Smart Solar Energy Optimization Using AI and IoT for Real-Time Monitoring

This project explores the integration of Artificial Intelligence (AI) and Internet of Things (IoT) technologies to enhance the efficiency and predictive capability of solar energy systems. A real-time embedded monitoring system was designed using a microcontroller-based architecture to collect and process environmental and electrical data from a polycrystalline silicon solar cell.

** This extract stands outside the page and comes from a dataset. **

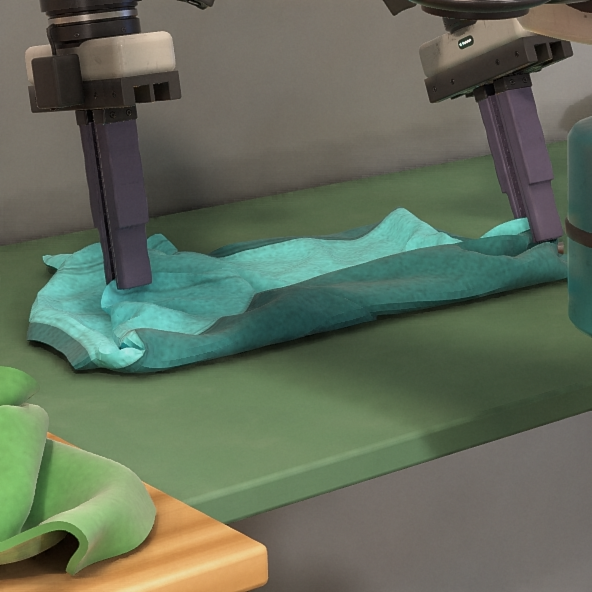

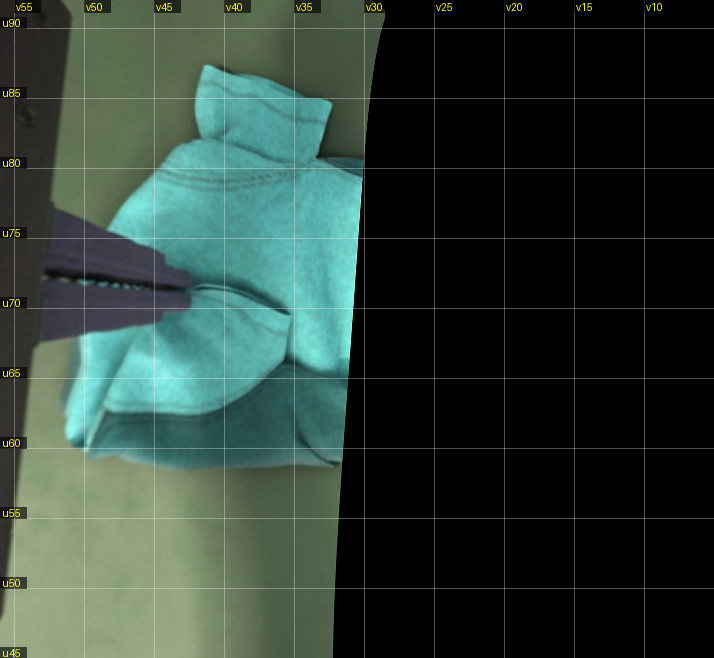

The system integrates multiple sensors, including temperature and humidity (DHT22), light intensity (LDR), and current measurement (INA219), alongside voltage monitoring to capture key performance indicators such as open-circuit voltage and short-circuit current. Data is stored locally via SD card and transmitted to the ThingSpeak cloud platform for real-time visualization and analysis.

Over an eight-day period, the system collected more than 57,000 readings per day, capturing detailed variations in solar performance under changing weather and lighting conditions. Machine learning models, including Random Forest and Support Vector Machines (SVM), were trained to classify weather conditions based on sensor inputs. Random Forest achieved the highest classification accuracy, while SVM showed slightly lower performance under cloudy conditions.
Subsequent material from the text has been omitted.